Ask the TRICARE supplemental insurance provider if the plan will cover medical expenses above and beyond what TRICARE permits, and whether certain medical conditions are excluded from coverage. Is there a set timeline or time limit for filing claims? Is the policy effective overseas?
You should also ask how much supplemental premiums cost, how often they must be paid, what the penalties are for late or delayed payments, etc.
You will also need to ask about policies which may be much different under TRICARE than they are with a private insurer-for example, is age a factor in determining the payments for your supplemental coverage?
Are pre-existing conditions a problem? What are the limits of coverage over the lifetime of the policy?
Under the supplemental policy, are you penalized or do you have your coverage altered if your military status changes? Some will need to know whether the policy will eventually convert to a Medicare supplement policy and how long it takes for that to happen. Smokers should definitely ask up front about how smoking may affect rates, coverages, etc.
Does Everyone Need Tricare Supplemental Insurance Coverage?
The short answer is no. Active duty members are fully covered under TRICARE Prime options, and those with special circumstances may not necessarily need to resort to additional coverage thanks to a set of special TRICARE programs such as the Extended Care Health Option (ECHO).
The Extended Healthcare Option is open to TRICARE beneficiaries diagnosed “with moderate or severe intellectual disability, a serious physical disability, or an extraordinary physical or psychological condition” according to the TRICARE official site. Those beneficiaries include:
- Active duty family members;
- Family members of activated or ordered to active duty service for more than 30 days in a row including the Army National Guard, Army Reserve, Navy Reserve, Marine Corps Reserve, Air National Guard, Air Force Reserve, U.S. Coast Guard Reserve;
- Family members who are covered under the Transitional Assistance Management Program
Children or spouses of former service members who are victims of abuse and qualify for the
- Transitional Compensation Program
- Family members of deceased active duty sponsors (while still considered “transitional survivors.”)
What ECHO Does And How To Qualify
ECHO is designed to provide financial help to the above qualifying beneficiaries to provide “an integrated set of services and supplies”. To qualify for ECHO, TRICARE beneficiaries must be enrolled in the service member’s branch of service Exceptional Family Member Program and register for ECHO in the applicable TRICARE service region.

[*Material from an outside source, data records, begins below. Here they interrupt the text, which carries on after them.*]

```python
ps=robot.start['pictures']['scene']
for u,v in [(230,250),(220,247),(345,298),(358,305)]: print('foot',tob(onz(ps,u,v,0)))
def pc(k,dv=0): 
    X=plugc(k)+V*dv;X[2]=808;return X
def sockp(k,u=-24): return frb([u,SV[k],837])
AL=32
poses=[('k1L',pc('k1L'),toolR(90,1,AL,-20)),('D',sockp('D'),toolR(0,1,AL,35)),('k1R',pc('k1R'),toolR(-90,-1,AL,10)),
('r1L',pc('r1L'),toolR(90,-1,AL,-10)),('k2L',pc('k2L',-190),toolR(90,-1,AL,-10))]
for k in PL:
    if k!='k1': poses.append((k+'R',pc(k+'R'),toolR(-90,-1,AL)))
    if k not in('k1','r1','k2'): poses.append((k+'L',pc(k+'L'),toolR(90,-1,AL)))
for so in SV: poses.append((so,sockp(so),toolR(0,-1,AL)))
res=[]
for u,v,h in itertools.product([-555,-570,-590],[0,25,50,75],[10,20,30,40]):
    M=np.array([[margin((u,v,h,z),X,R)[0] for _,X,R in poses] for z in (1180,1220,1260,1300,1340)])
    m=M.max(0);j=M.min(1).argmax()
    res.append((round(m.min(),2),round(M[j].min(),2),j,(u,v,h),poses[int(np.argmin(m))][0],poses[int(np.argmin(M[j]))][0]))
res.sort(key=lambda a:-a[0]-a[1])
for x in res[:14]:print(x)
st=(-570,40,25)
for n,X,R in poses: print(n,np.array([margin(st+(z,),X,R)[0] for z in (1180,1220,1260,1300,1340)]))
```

There may be a waiver for the Exceptional Family Member Requirement in cases “when the sponsor’s branch of service does not provide the EFMP” and in situations where the person receiving ECHO financial assistance stays with a parent who is not the active duty military member. Such exceptions may be handled on a case-by-case basis.
In any case, ECHO financial assistance is dependent on the beneficiary being registered in DEERS.
Other TRICARE Special Programs
There are too many TRICARE Special Programs to discuss comprehensively here, but you can ask a TRICARE representative about the following special programs as an alternative to TRICARE Supplemental Insurance or as a program enhancement to your existing TRICARE coverage:
- Autism Care
- Cancer Clinical Trials
- Chiropractic Health Care Program
- Combat-Related Special Compensation Travel Benefit
- Computer/Electronic Accommodations Program
- Continued Health Care Benefit Program
- Provisional Coverage Program
- Transitional Assistance Management Program
- TRICARE Plus
These programs all have individual requirements, restrictions, and provisions. Many are situation-specific and don’t provide assistance or coverage for other conditions or issues that fall outside the bounds of that program.
Others are designed to help transitioning service members retain health care coverage while leaving military service. Contact a TRICARE representative to learn what options may be open to you depending on circumstances, eligibility, and other factors.